O número encerra com um depoimento pessoal de Aniceto Afonso, membro do
Movimento das Forças Armadas de Portugal, estacionado na frente de guerra em
Moçambique, à altura do golpe de 25 de abril de 1974. A análise atenta dos
acontecimentos e atores envolvidos no golpe é reveladora da importância
política deste, embora a consistência militar do grupo do MFA fosse mais
frágil, como o autor argumenta. Uma leitura incontornável para uma melhor
compreensão dos processos de descolonização que marcaram a transferência de
poderes para os novos países independentes em 1975.
A rutura com o passado colonial está, como este número da revista expõe,
repleta de episódios de continuidade com relações e projetos forjados nos anos
que antecederam as independências.
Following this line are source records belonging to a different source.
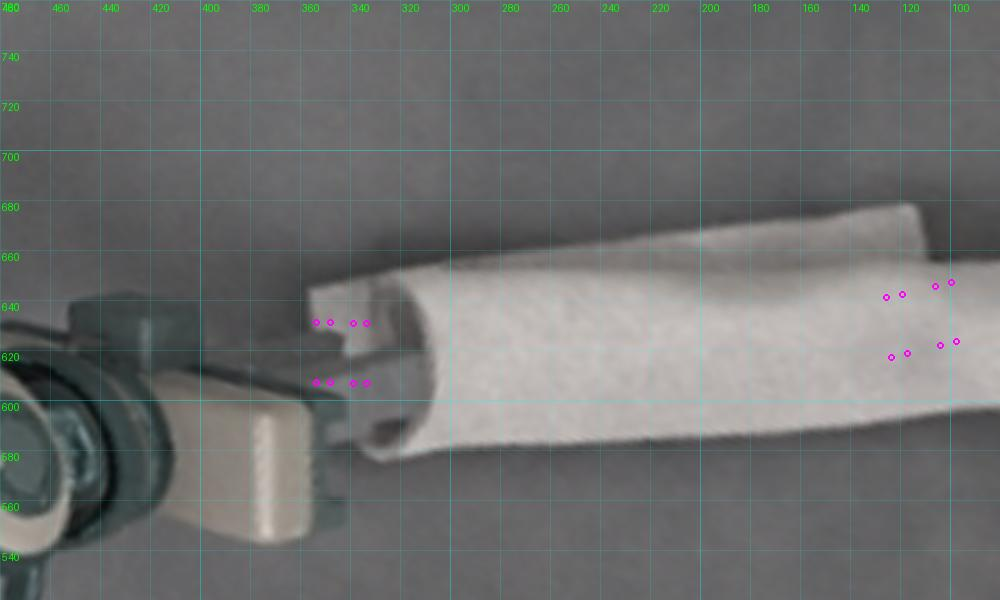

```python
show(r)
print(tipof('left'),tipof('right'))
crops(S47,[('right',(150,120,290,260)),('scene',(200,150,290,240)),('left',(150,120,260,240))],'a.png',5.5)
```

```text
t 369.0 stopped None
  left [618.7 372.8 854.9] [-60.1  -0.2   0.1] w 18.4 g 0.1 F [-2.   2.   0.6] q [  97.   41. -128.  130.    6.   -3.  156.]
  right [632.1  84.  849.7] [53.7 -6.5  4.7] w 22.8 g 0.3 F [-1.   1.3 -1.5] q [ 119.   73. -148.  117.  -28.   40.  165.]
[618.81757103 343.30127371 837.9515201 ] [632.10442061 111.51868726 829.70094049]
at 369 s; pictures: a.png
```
Estas reflexões, no seu conjunto, ecoam um
apelo ao revisitar da história, sinal inequívoco do fracasso de qualquer
metanarrativa nacional. Estes debates chamam a atenção para fraturas que
atravessam as sociedades pós-coloniais e para a necessidade de um amplo
processo de desvendamento de memórias de violência. O estudo dos processos que
geraram estas fraturas é uma condição para a reconciliação e reconstituição dos
países, e para um futuro de paz e progresso social. Como estes textos espelham,
um conhecimento detalhado da história, assente em detalhes texturizados, e não
apenas em generalizações ou versões higienizadas dos processos históricos, abre
espaço para uma releitura e mesmo reinvenção destes processos, para imaginar o
futuro de uma forma que evita a repetição dos erros e a imposição de uma
leitura singular e simplista dos passados. As múltiplas memórias e
esquecimentos sobre os episódios de violência colonial e das resistências
nacionalistas permitem a afirmação de outras narrativas que desafiam as
leituras hegemónicas, reacionárias, que paralisam qualquer vontade de mudança.